Dichiarazione finale del XXV seminario internazionale “problemi della rivoluzione in America latina”

La lotta sociale e il ruolo della sinistra in America Latina

In America Latina e nei Caraibi è in corso un nuovo periodo di crescita della lotta dei lavoratori, dei giovani e dei popoli. Sono battaglie che esprimono l’insoddisfazione per le condizioni di vita imposte dal sistema capitalista-imperialista; sono lotte contro una serie di problemi socio-economici accumulati, che si aggravano man mano che si attuano le politiche dei governi, che non fanno altro che garantire e incrementare i tassi di profitto che ottengono le classi dominanti, a costo di maggiori livelli di sfruttamento e di oppressione delle masse lavoratrici e dei popoli.

Si può ben dire che questo è un nuovo capitolo della lotta costante che è volta a liberare i popoli dalla povertà, dai bassi salari, dalla disoccupazione, dalla mancanza di accesso all’istruzione e alla sanità pubblica, dall’emigrazione forzata, dal saccheggio della natura, dalla violenza patriarcale, dal razzismo, dalla discriminazione e dall’oppressione, in difesa della vita e della libertà.

Negli ultimi mesi del 2019 il continente è stato scosso dalle proteste in Haiti, Ecuador, Cile, Colombia, Argentina e Bolivia, che in alcuni casi hanno messo in seria difficoltà i rispettivi governi e li hanno costretti ad adottare politiche contrarie ai progetti economici e politici delle classi dominanti.
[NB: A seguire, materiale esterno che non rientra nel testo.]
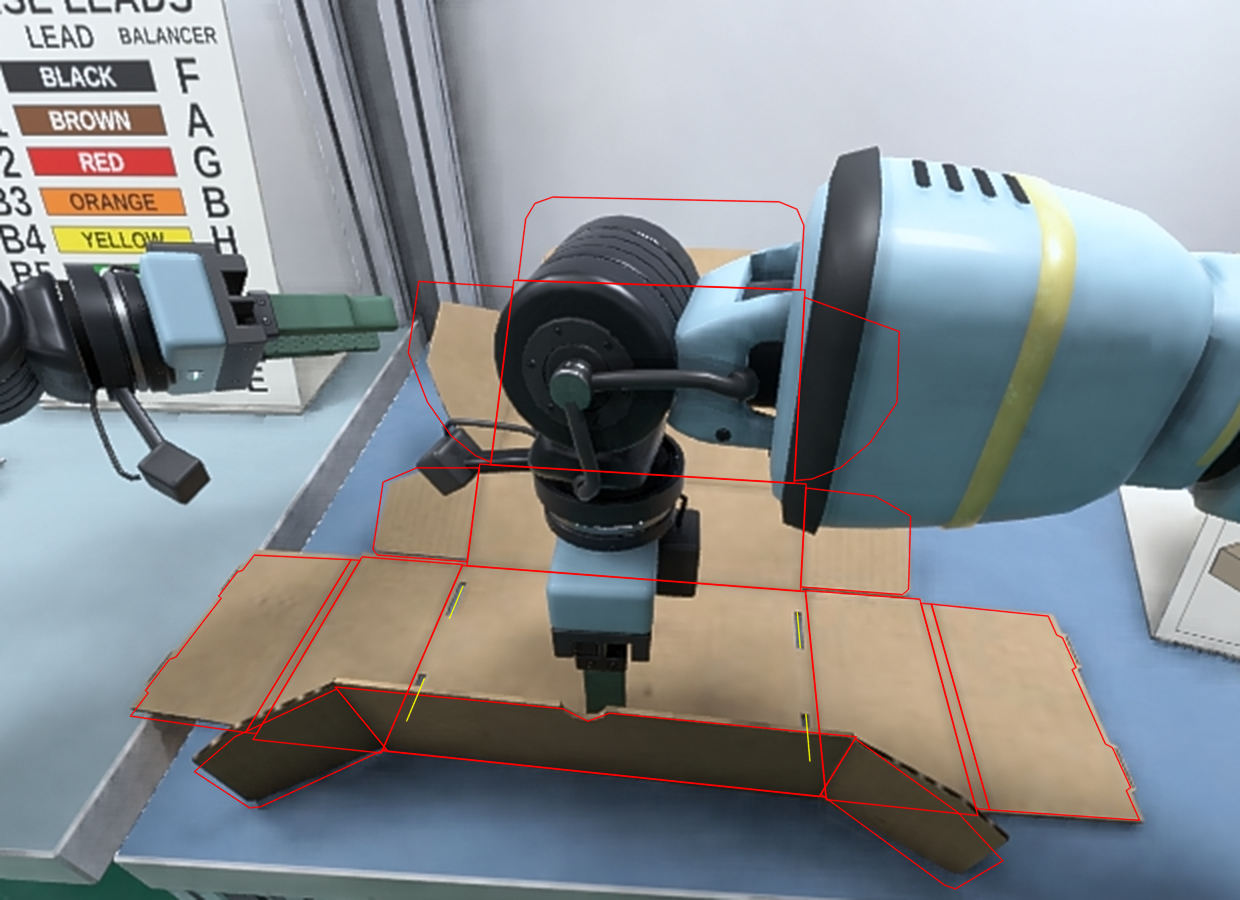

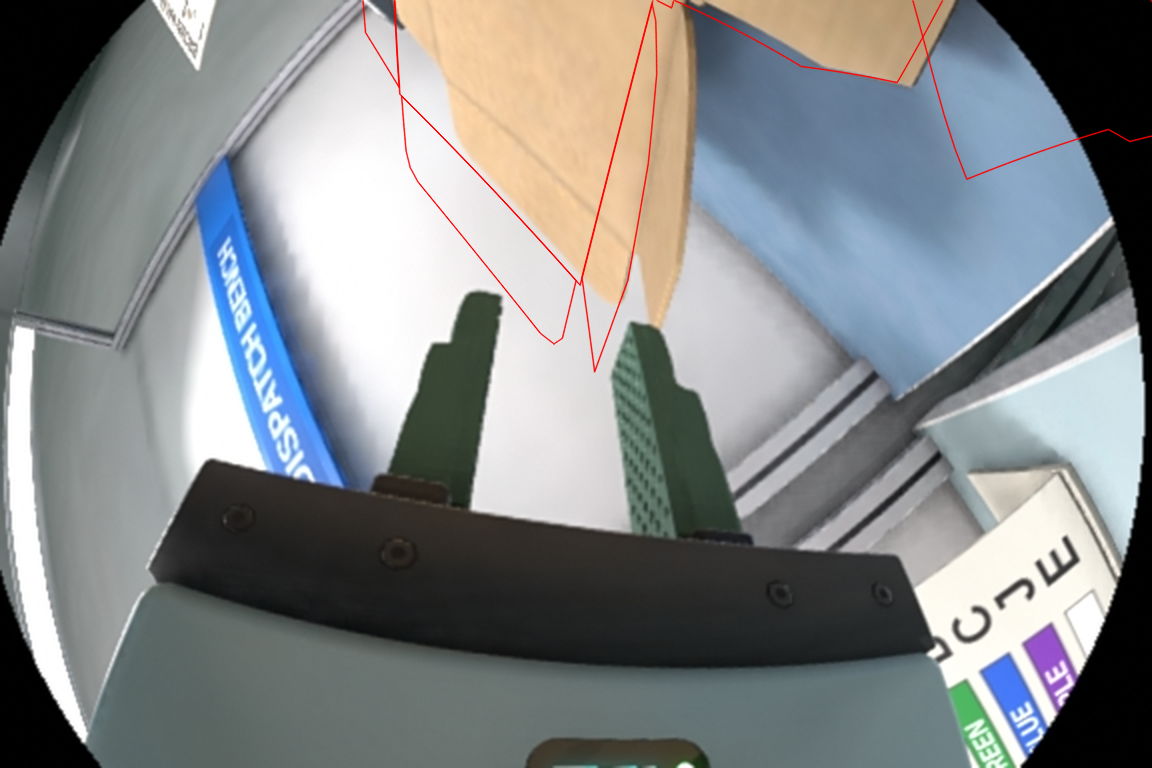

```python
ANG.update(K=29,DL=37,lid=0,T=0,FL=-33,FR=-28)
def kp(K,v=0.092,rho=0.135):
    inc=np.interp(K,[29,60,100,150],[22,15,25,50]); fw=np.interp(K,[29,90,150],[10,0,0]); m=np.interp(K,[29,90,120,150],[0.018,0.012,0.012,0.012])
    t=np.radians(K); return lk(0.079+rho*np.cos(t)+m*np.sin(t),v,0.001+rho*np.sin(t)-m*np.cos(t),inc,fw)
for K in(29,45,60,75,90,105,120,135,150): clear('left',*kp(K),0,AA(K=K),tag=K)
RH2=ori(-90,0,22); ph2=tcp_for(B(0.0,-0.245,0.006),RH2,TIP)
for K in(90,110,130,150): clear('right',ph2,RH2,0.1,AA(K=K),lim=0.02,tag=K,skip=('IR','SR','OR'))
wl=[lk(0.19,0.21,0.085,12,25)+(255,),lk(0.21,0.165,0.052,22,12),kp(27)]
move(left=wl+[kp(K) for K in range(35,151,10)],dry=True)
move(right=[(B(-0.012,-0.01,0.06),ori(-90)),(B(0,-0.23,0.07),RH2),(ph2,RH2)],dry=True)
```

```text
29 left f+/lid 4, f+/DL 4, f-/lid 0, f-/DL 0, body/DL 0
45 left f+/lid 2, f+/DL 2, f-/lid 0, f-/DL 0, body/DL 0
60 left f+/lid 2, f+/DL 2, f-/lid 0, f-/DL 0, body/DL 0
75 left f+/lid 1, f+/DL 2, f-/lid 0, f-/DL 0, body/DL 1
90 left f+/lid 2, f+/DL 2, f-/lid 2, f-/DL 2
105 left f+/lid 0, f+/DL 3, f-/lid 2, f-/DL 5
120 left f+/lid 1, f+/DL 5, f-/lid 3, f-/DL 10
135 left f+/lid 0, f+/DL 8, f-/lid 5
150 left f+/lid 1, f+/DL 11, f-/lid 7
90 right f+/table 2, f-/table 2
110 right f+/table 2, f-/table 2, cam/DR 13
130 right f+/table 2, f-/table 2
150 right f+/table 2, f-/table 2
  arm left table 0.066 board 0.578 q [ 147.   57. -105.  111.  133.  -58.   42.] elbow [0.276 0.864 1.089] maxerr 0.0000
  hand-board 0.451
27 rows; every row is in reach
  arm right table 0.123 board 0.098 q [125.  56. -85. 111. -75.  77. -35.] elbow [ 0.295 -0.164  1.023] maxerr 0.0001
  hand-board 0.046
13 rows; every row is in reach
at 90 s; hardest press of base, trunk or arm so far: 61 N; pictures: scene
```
Lo scoppio della pandemia da Covid-19 ha costretto ad una tregua, ma le gravi condizioni di vita e le conseguenze tra i lavoratori e i popoli della crisi del capitalismo scoppiata all’inizio del 2020, hanno aperto le porte a un graduale rilancio della protesta sociale che, oggi, ha manifestazioni rilevanti e differenti.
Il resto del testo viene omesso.